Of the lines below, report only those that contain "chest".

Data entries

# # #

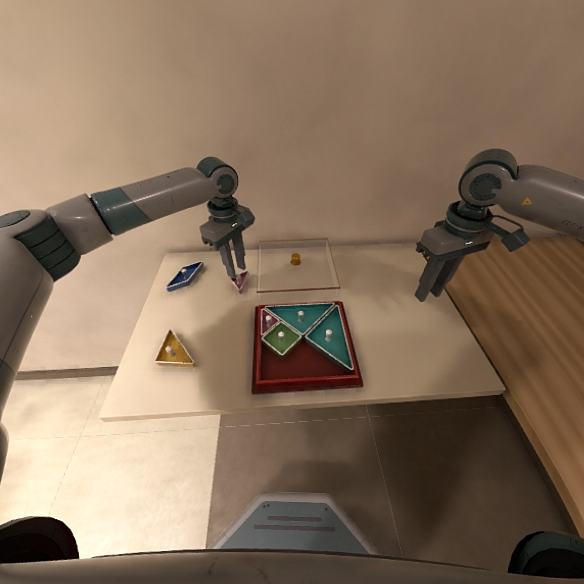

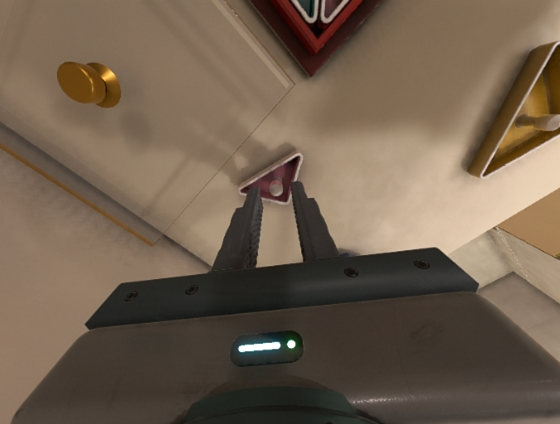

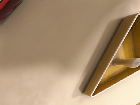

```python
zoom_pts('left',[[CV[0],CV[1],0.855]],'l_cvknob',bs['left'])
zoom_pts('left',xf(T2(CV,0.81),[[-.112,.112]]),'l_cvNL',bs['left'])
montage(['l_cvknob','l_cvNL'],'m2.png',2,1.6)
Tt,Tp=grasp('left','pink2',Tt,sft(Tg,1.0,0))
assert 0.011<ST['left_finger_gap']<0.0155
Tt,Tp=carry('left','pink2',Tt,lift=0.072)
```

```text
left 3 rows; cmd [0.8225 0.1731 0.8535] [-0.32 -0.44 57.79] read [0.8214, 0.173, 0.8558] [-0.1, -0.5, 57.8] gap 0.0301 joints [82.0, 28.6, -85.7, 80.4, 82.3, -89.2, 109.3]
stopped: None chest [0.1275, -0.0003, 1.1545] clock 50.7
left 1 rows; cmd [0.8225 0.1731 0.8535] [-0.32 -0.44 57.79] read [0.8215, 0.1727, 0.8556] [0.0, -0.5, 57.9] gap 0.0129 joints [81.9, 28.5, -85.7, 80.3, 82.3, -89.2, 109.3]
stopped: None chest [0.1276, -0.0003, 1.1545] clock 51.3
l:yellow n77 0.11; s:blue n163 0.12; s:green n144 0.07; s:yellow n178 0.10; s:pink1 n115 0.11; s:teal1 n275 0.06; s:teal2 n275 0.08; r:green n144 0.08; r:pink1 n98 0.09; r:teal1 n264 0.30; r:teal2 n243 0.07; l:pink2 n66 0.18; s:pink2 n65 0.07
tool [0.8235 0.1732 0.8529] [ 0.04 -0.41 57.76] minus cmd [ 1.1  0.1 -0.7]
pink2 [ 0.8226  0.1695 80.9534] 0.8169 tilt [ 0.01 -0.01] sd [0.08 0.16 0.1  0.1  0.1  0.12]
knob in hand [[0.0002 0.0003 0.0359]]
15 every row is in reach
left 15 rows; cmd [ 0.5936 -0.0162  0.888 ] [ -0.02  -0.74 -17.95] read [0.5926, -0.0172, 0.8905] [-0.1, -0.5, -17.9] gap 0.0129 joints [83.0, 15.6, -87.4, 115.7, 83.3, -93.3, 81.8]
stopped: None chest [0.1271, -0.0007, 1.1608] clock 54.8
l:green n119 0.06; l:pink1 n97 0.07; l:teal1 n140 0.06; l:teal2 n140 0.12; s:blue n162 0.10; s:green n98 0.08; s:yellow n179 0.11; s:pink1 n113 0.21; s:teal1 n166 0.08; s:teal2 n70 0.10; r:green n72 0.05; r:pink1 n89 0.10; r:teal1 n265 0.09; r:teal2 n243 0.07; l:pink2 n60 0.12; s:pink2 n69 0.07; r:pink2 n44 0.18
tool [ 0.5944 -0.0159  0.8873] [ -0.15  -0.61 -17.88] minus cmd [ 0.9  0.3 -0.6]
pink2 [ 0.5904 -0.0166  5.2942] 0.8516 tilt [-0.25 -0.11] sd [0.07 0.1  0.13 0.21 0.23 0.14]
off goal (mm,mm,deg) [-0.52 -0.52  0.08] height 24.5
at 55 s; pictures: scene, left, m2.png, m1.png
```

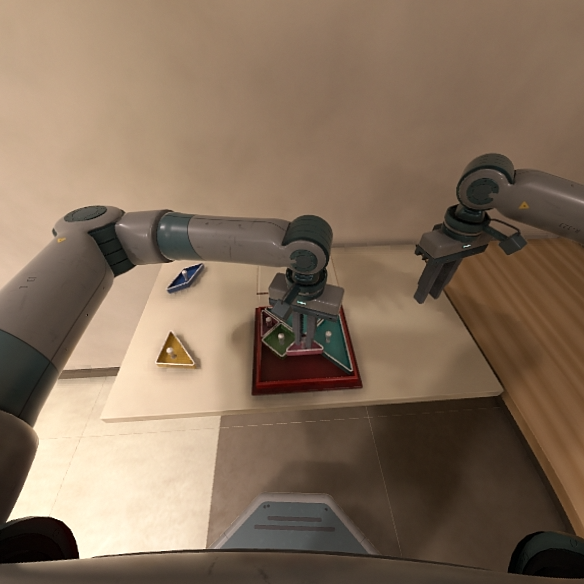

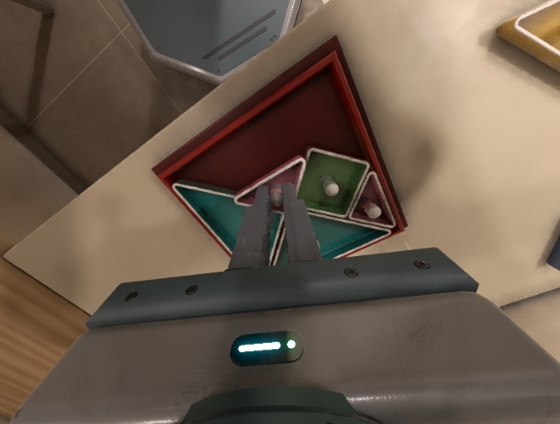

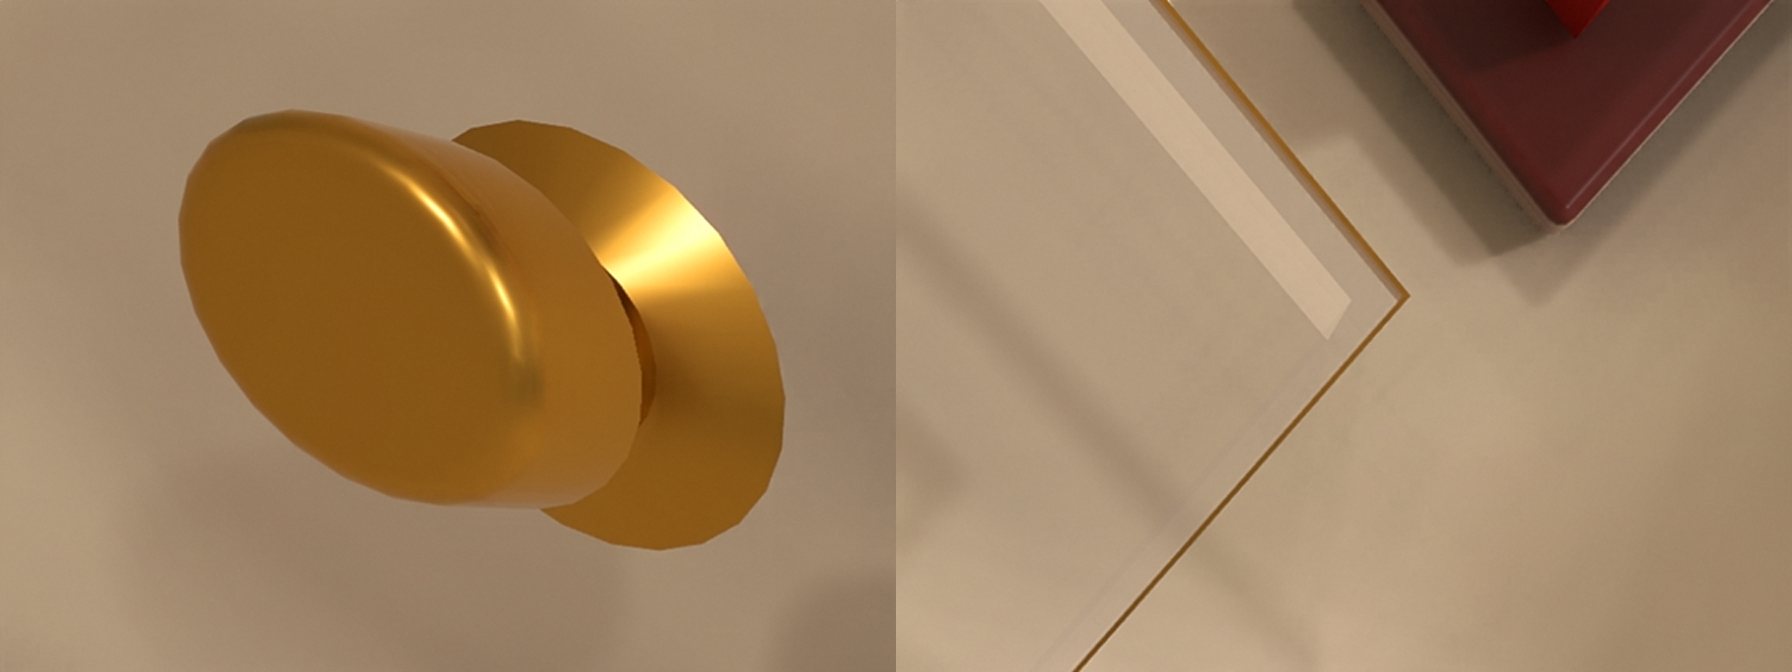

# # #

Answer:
stopped: None chest [0.1275, -0.0003, 1.1545] clock 50.7
stopped: None chest [0.1276, -0.0003, 1.1545] clock 51.3
stopped: None chest [0.1271, -0.0007, 1.1608] clock 54.8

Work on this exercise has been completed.